Algumas afecções como neoplasias, síndrome hepatocutânea e amiloidose hepática podem levar a alterações parenquimatosas mistas, apresentando pontos hiperecoicos e hipoecoicos no parênquima hepático (Figura2) (HERRGESELL et al., 2005). No presente trabalho foi observada ecogenicidade mista em 4,1% dos caninos e em 3,4% dos felinos. Os resultados foram incompatíveis com os apresentados por Lopes (2012) em relação aos caninos, no qual 15,6% apresentaram ecotextura heterogênea, nos felinos 4,03% apresentaram. A diferença dos cães para o presente trabalho é devido aos animais observados por Lopes (2012), possuírem idade acima de 10 anos, ocorrendo assim maiores alterações relacionadas à geriatria.

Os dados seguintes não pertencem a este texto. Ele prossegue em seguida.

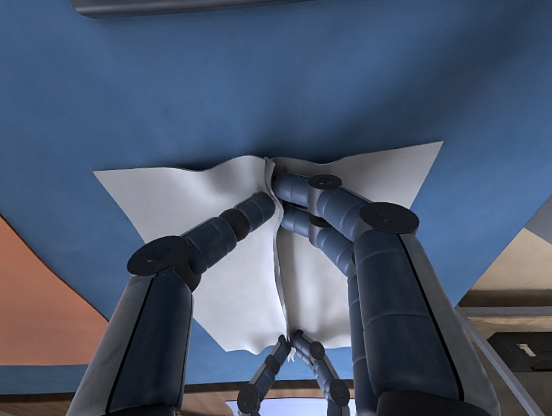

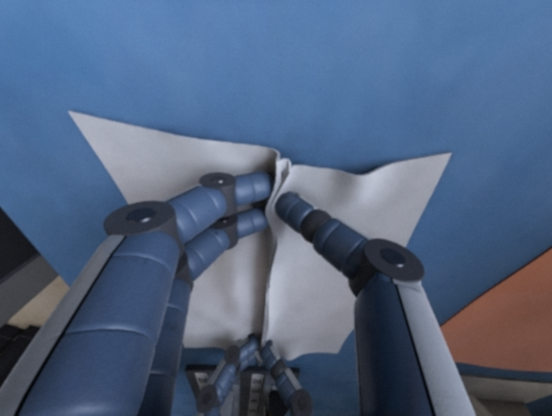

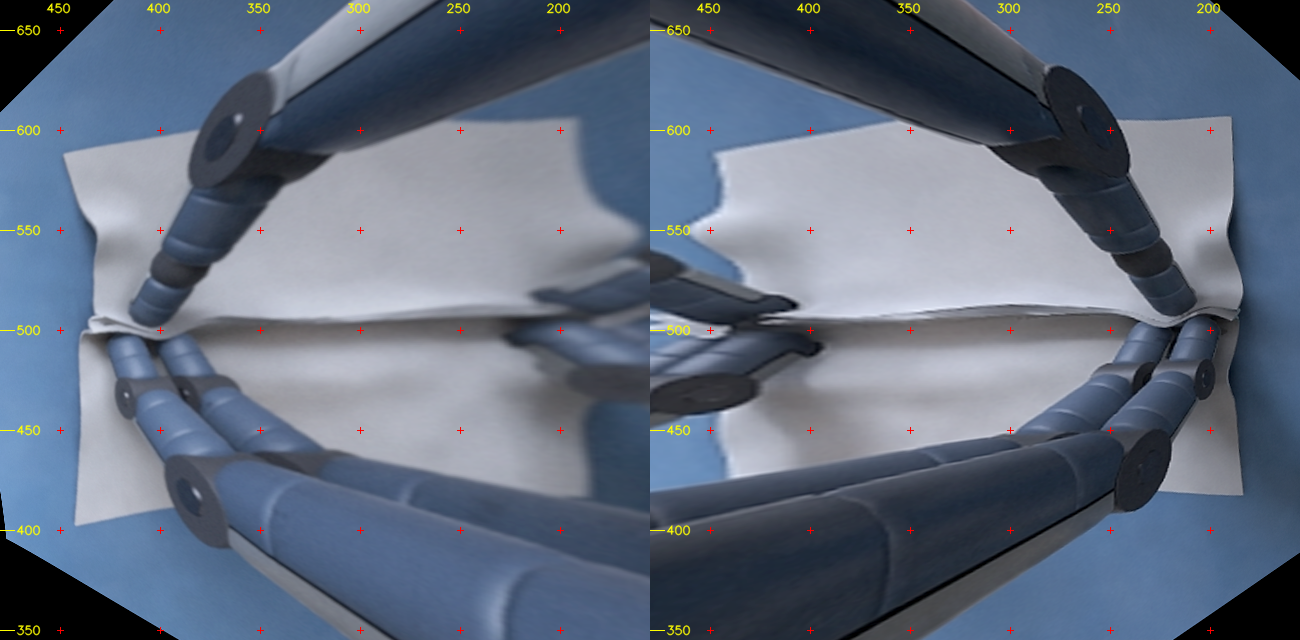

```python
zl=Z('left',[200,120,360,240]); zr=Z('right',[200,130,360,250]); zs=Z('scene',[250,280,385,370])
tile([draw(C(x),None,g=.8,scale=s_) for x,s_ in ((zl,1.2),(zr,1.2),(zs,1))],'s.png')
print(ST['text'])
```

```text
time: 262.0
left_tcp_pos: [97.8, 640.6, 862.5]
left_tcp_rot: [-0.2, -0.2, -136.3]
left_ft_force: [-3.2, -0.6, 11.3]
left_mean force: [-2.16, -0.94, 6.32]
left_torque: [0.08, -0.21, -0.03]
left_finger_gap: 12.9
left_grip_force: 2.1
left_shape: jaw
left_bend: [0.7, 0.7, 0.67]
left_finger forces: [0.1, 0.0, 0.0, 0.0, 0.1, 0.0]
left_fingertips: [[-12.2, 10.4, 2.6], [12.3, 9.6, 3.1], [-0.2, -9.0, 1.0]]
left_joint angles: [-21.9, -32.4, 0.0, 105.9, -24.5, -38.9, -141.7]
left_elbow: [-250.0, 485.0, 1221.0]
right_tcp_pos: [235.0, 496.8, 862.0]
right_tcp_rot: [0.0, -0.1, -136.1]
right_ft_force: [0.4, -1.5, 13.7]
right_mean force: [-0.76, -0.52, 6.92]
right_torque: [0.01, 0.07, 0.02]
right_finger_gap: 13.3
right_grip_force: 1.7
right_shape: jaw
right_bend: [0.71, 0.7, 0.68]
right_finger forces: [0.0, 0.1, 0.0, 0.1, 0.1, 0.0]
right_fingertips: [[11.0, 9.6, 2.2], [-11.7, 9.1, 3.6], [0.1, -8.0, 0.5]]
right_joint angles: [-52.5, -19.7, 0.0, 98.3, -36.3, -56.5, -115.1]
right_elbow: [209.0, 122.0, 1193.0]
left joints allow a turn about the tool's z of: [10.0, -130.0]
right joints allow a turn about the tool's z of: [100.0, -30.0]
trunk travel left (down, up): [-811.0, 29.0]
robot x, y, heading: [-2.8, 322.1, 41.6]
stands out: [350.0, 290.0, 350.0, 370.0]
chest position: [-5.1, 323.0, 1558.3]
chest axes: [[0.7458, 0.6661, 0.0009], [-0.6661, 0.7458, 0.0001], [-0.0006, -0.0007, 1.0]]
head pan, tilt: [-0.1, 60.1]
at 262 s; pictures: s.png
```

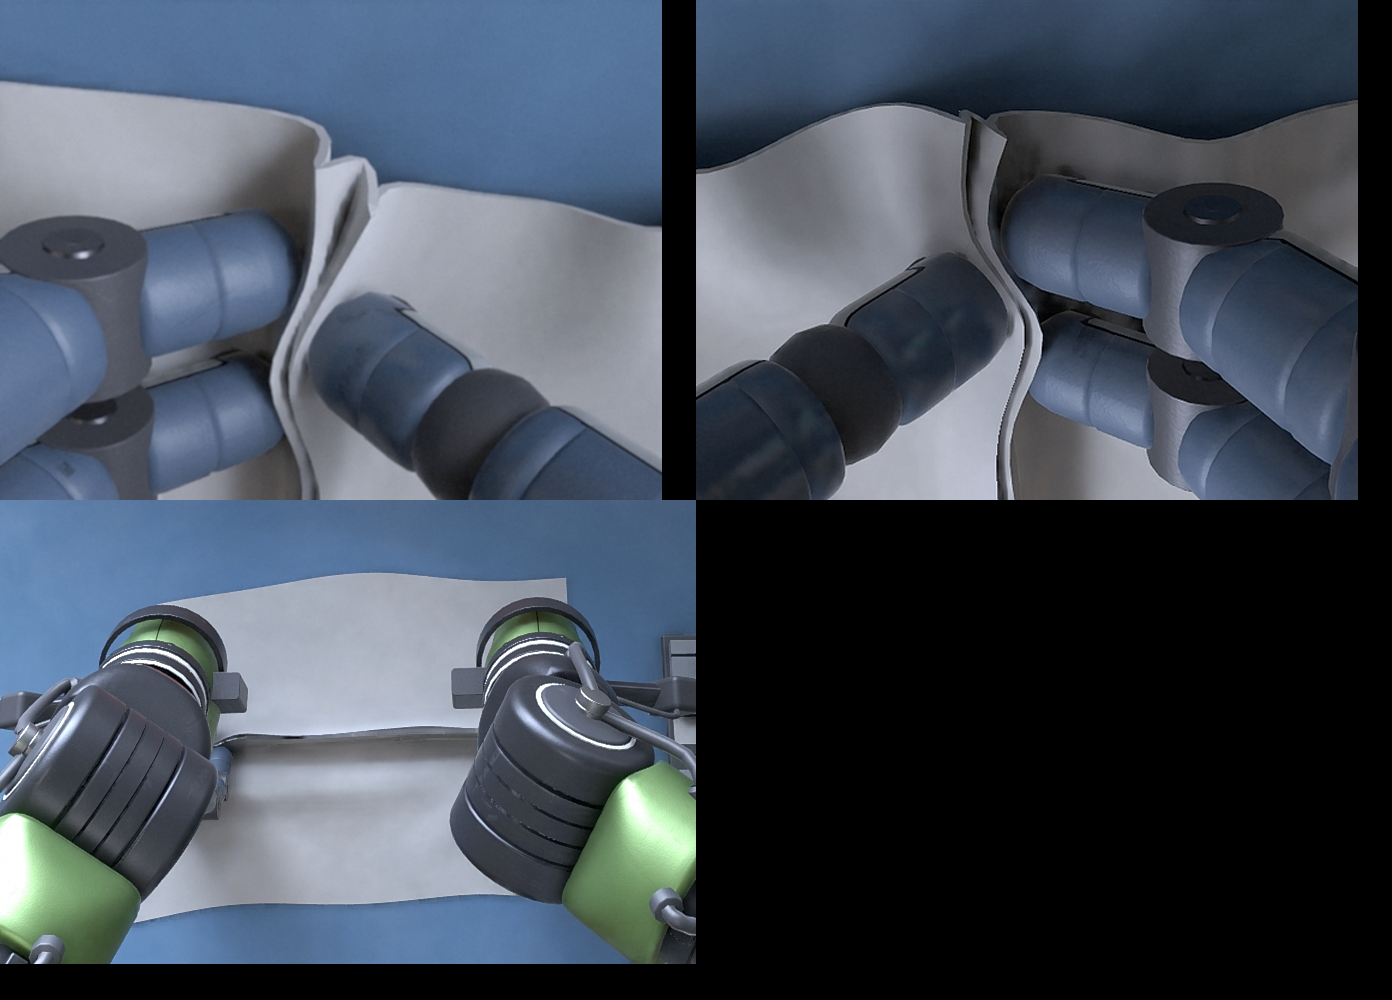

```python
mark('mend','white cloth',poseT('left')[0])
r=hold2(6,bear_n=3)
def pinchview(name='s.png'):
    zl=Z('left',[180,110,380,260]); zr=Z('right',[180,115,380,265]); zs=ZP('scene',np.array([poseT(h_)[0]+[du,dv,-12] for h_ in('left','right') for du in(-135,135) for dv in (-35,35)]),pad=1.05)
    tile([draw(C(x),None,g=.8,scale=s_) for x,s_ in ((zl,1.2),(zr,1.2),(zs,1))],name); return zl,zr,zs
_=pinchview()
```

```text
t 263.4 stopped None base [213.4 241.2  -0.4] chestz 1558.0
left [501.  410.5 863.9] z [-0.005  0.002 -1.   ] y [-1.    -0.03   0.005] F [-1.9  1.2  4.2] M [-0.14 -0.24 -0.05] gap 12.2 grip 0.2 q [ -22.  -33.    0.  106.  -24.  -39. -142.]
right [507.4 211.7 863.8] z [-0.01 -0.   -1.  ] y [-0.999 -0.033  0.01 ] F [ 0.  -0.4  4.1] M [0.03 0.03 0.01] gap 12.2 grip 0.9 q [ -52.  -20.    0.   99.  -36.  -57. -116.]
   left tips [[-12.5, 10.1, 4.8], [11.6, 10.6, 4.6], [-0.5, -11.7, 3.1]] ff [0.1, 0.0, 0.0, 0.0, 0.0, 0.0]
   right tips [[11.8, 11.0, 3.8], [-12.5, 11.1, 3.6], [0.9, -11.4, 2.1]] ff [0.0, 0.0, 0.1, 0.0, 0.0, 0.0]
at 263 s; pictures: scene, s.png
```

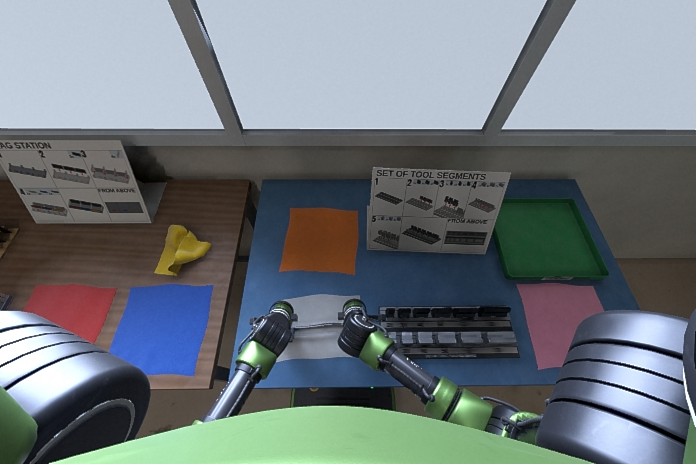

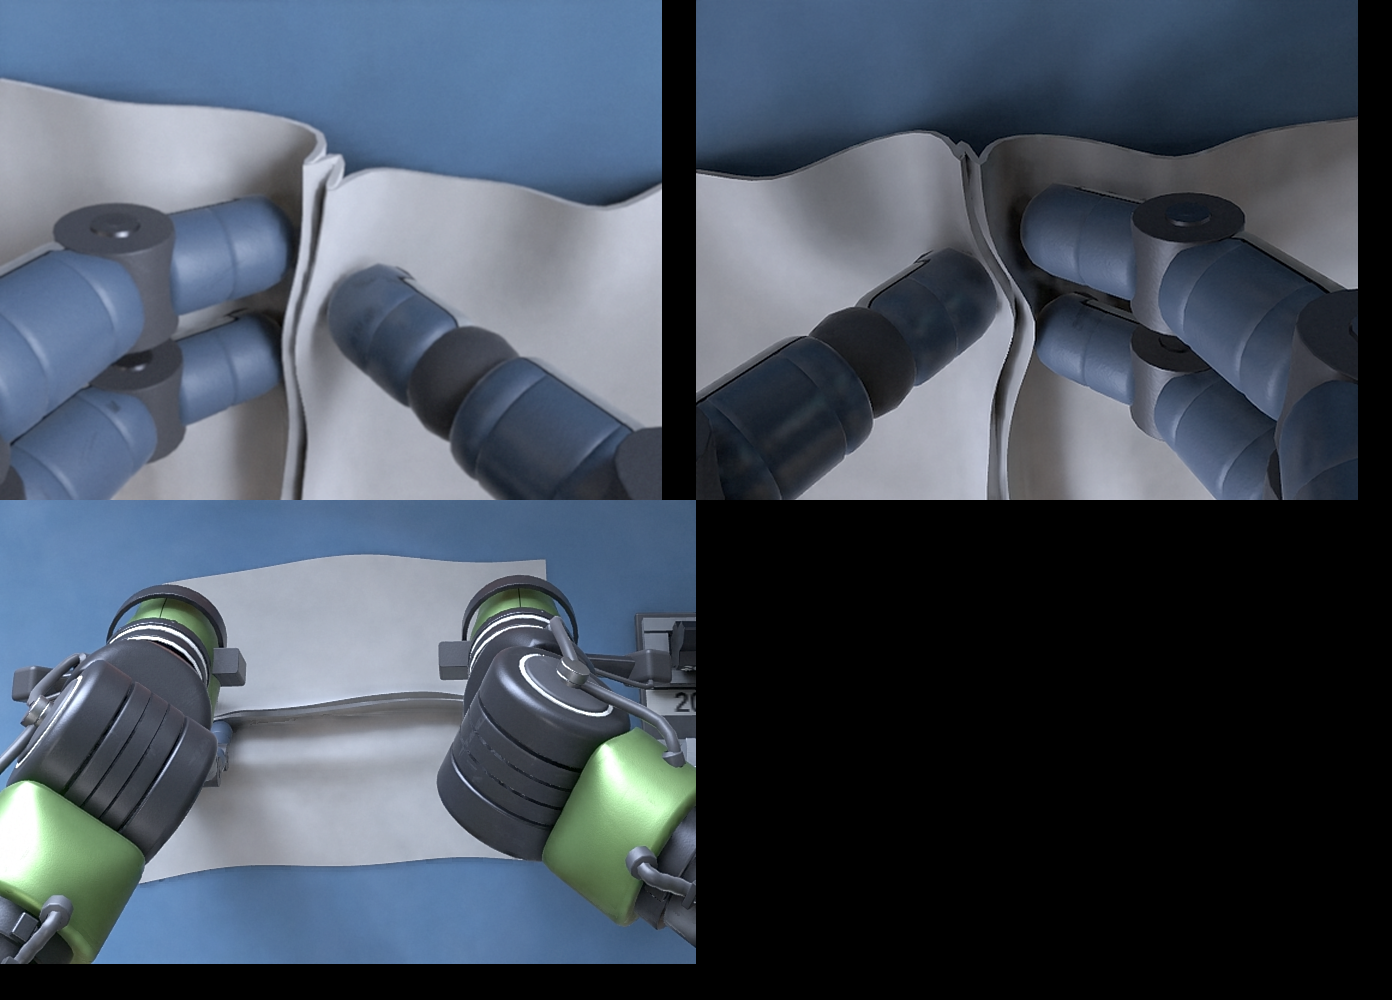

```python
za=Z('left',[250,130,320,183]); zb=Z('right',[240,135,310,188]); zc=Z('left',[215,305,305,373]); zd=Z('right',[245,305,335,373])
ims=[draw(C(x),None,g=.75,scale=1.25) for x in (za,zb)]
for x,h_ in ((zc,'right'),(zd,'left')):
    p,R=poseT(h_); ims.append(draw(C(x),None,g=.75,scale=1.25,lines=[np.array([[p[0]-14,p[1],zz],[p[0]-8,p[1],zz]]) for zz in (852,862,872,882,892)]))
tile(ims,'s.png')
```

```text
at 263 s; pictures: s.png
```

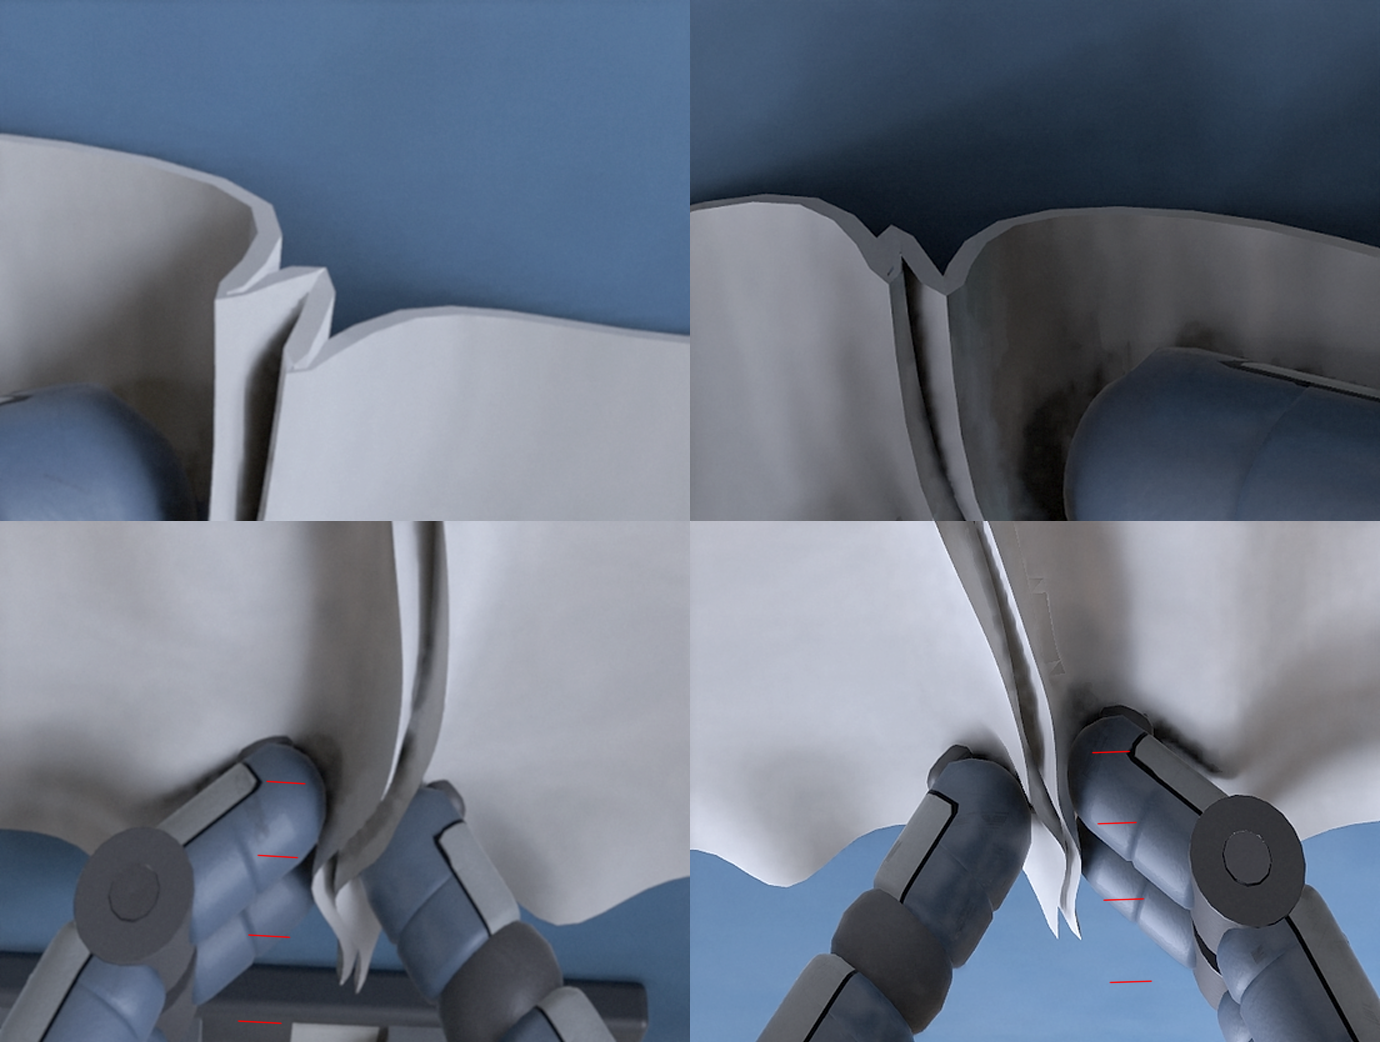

Quando as neoplasias afetam de forma difusa o parênquima hepático, o fígado tende a apresentar ecotextura grosseira e ecogenicidade mista focalizada ou de forma generalizada no parênquima, associadas à hepatomegalia. É necessário nestes casos, biópsia hepática para diagnóstico diferencial e definitivo (HERRGESELL et al., 2005). Segundo Watson (2015), neoplasia primaria hepática é incomum ou rara nas espécies caninas e felinas. No presente trabalho foi observada a associação de ecogenicidade mista com hepatomegalia em 2,6% dos caninos e em 1,7% dos felinos, sendo compatível com a afirmação.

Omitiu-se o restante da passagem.